Je m'étais promis de ne pas m'exprimer, outre quelques
commentaires ici ou là sur l'affaire Dieudonné. La passion, les ressentiments
souvent légitimes, les éventuels partis-pris politiques ne sont effectivement
guère propices à une réflexion posée sur un tel sujet qui dépasse évidemment le
cas d'un seul individu sur différents plans. Mais certains éléments me poussent
à intervenir, essentiellement sur la forme.

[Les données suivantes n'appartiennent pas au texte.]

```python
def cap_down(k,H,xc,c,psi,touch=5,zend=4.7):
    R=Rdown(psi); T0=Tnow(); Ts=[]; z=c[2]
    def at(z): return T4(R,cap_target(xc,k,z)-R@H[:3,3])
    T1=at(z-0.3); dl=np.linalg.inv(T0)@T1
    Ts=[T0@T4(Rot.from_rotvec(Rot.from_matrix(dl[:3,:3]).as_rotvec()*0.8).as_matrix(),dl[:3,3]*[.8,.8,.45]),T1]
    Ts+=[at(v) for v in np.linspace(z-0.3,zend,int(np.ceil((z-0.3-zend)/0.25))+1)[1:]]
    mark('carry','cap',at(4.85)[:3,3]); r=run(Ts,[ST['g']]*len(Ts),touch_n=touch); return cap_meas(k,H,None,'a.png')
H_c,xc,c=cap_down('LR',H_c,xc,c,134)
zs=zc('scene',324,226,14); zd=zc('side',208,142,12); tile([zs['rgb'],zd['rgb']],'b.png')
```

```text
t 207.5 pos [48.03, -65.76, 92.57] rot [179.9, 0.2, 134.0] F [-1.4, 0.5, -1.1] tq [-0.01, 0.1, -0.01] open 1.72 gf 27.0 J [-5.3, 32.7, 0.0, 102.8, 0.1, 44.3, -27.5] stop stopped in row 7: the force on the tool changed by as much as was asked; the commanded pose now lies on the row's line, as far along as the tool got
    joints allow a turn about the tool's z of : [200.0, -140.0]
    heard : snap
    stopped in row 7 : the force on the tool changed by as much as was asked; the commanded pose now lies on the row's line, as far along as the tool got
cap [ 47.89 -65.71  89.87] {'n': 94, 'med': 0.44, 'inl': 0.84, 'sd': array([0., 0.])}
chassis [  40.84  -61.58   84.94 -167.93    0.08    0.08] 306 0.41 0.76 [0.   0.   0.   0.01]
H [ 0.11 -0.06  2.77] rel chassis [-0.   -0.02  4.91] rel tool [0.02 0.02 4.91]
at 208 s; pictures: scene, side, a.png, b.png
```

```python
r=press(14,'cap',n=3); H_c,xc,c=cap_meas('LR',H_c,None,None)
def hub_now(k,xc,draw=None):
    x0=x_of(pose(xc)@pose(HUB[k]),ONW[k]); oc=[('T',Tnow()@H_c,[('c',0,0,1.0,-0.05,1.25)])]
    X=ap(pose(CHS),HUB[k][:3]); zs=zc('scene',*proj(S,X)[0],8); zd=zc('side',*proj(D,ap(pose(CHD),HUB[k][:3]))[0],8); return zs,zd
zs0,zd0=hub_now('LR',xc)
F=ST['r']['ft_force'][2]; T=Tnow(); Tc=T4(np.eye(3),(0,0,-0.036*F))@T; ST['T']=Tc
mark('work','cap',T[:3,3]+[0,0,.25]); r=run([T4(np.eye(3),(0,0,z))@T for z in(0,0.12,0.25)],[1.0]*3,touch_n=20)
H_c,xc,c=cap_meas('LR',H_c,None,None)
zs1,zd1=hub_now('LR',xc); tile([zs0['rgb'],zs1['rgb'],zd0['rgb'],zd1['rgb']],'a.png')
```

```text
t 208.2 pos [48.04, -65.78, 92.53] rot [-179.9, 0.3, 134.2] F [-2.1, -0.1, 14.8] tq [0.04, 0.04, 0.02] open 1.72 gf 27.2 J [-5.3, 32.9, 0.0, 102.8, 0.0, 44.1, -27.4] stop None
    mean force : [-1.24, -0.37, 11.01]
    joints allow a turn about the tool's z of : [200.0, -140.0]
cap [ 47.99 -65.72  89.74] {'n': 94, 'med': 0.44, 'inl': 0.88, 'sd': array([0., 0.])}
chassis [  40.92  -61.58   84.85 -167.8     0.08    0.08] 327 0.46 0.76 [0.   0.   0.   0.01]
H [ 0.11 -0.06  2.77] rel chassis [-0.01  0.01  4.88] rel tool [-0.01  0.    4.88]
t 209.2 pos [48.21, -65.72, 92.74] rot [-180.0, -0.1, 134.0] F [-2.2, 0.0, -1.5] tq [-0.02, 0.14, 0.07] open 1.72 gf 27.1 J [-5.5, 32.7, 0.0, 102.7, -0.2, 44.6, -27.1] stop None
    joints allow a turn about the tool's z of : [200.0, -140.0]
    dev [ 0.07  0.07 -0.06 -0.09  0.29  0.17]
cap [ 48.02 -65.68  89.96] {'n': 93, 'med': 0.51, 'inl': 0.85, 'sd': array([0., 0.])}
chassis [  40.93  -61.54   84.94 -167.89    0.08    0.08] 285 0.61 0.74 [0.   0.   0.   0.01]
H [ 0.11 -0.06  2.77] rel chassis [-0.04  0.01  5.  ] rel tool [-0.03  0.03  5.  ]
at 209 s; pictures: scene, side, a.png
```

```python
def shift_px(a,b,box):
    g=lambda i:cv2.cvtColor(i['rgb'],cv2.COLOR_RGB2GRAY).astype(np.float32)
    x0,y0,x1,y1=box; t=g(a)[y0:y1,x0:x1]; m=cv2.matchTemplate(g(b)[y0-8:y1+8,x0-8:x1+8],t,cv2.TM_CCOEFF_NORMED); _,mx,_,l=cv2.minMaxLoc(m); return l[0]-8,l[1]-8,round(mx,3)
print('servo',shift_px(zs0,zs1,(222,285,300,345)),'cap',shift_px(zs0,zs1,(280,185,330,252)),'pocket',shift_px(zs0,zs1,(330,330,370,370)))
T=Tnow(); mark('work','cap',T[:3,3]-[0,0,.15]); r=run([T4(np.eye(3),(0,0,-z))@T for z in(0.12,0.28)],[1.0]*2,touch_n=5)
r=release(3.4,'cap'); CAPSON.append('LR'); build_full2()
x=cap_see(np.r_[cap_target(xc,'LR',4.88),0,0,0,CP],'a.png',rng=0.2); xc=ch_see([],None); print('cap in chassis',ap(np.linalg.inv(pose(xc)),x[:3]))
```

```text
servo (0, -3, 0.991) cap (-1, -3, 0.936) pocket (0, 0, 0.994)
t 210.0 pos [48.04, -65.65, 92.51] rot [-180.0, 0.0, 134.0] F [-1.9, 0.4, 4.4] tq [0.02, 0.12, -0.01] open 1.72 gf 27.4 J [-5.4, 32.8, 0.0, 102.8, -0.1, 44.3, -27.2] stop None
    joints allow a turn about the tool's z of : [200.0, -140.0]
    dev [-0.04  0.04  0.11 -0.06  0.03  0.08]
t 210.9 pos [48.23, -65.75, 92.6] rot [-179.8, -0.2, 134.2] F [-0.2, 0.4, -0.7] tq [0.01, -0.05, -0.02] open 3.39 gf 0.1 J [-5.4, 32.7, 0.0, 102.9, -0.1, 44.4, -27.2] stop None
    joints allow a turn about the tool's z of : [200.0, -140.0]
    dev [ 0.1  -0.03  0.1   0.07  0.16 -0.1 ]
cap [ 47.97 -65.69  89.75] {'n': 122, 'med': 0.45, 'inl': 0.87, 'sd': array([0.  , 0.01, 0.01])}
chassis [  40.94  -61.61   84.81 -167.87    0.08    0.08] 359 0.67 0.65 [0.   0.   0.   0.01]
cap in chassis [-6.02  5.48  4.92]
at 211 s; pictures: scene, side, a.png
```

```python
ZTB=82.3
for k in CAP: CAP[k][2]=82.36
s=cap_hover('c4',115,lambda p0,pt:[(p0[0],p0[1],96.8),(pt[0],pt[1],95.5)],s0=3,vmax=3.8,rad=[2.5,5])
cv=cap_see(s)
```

Déjà parler d'une affaire Dieudonné est d'une grande
imprécision. Dieudonné est connu depuis
maintenant pas mal d'années, ses propos inacceptables et répétés malgré
quelques condamnations aussi. Ce qui évidemment nous intéresse, ce sont cette
prise en compte par le ministre de l'intérieur et surtout la méthode qu'il a
employée.
C'est surtout celle-ci qui retiendra mon attention, ne
souhaitant pas conjecturer sur un éventuel opportunisme de notre ministre de
l'intérieur qu'on peut peut-être imaginer mais pas prouver formellement. La
méthode dont les buts sont décrits explicitement par Valls dès la fin décembre,
à savoir l'interdiction des spectacles de Dieudonné, constitue à mon avis une
véritable révolution dans notre conception du droit. En droit français,
jusqu'ici on juge des faits qui se sont produits et non des faits qui risquent
de se produire, et même si la probabilité qu'ils se produisent est forte. Ainsi
si vous allez dans un commissariat annoncer que vous avez l'intention d'assassiner
votre conjoint, il y a de fortes chances que vous en ressortiez aussi libre que
quand vous y êtes entrés. Et ça ne vous vaudra d'ailleurs aucune circonstance
atténuante pas plus que le policier qui vous aura reçu ne sera blâmé de votre
crime. En France on ne condamne pas à priori mais à postériori, même s'il
s'agit d'une production intellectuelle. Si un écrivain projette d'écrire un
livre contraire à la loi, même si on le devine, on attendra la parution de son
bouquin pour le retirer de la vente et pour éventuellement le condamner. Et
c'est jusqu'à présent ce qui s'était passé avec Dieudonné, condamné un certain
nombre de fois pour ses propos, mais jamais interdit de spectacle sauf de façon
abusive, selon les tribunaux qui ont condamné les auteurs d l'interdiction. On
peut donc face à ce constat se dire que la méthode employée par Valls est
légitime dans la mesure où ce qui avait été organisé juridiquement jusqu'à
présent contre Dieudonné s'était soldé par un échec. Sauf que peut-être on n'a
pas utilisé tous les ressorts qu'offre a loi et le code pénal pour empêcher
l'individu d'exprimer ses idées nauséabondes. A toutes fins utiles je rappelle
que " la contestation de l'existence de crimes contre l'humanité définis
par le statut du tribunal international de Nuremberg de 1945" est punie d'un an de prison et/ou de 45000 euros
d'amende et que "l'apologie de
crime contre l'humanité" est punie de 5 ans de prison et/ou 45000 euros
d'amende. Puisque ce pauvre Dieudonné n'a pas le sou, on sait comment le punir!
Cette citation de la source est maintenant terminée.